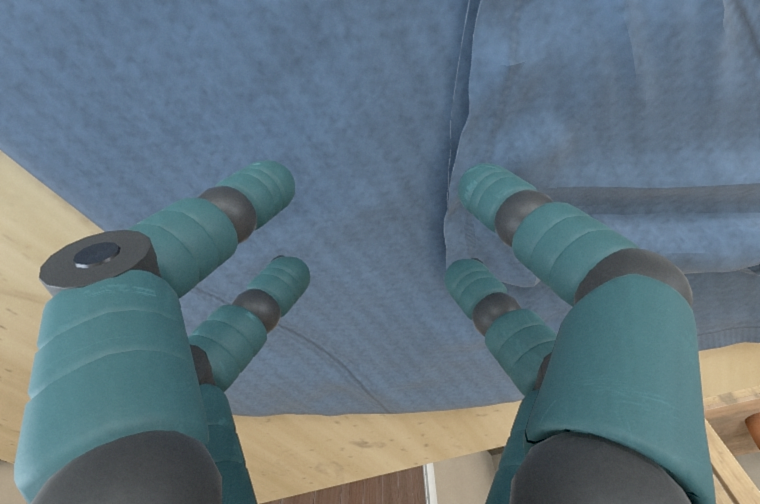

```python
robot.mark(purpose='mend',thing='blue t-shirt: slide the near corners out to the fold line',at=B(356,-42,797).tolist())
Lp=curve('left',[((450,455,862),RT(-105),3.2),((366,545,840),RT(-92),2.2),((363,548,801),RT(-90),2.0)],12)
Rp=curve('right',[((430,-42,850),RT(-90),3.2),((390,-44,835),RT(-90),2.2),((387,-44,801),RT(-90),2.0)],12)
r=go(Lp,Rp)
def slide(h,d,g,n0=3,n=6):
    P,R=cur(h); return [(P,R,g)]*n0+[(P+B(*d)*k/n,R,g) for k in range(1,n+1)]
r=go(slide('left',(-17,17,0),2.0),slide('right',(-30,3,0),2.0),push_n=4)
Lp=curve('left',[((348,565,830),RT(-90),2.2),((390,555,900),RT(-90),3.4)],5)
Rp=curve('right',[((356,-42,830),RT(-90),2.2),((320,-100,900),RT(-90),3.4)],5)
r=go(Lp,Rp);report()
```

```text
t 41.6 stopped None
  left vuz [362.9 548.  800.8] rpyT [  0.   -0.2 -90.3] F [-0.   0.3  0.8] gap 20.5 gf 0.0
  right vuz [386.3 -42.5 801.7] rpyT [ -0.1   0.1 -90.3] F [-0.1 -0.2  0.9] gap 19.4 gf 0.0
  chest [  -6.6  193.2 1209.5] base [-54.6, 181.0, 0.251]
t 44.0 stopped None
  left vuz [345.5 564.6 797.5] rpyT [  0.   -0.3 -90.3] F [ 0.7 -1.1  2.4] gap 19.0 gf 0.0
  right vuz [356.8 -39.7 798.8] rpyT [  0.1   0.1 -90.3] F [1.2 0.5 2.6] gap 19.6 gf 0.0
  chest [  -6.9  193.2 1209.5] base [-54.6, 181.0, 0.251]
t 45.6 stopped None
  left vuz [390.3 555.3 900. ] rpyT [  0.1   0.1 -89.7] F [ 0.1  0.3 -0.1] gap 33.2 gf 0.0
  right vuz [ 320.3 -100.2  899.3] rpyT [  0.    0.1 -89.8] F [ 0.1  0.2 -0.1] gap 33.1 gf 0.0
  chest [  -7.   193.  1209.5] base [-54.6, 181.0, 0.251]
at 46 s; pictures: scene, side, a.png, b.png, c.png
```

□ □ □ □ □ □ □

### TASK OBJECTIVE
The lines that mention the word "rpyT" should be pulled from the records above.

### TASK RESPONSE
  left vuz [362.9 548.  800.8] rpyT [  0.   -0.2 -90.3] F [-0.   0.3  0.8] gap 20.5 gf 0.0
  right vuz [386.3 -42.5 801.7] rpyT [ -0.1   0.1 -90.3] F [-0.1 -0.2  0.9] gap 19.4 gf 0.0
  left vuz [345.5 564.6 797.5] rpyT [  0.   -0.3 -90.3] F [ 0.7 -1.1  2.4] gap 19.0 gf 0.0
  right vuz [356.8 -39.7 798.8] rpyT [  0.1   0.1 -90.3] F [1.2 0.5 2.6] gap 19.6 gf 0.0
  left vuz [390.3 555.3 900. ] rpyT [  0.1   0.1 -89.7] F [ 0.1  0.3 -0.1] gap 33.2 gf 0.0
  right vuz [ 320.3 -100.2  899.3] rpyT [  0.    0.1 -89.8] F [ 0.1  0.2 -0.1] gap 33.1 gf 0.0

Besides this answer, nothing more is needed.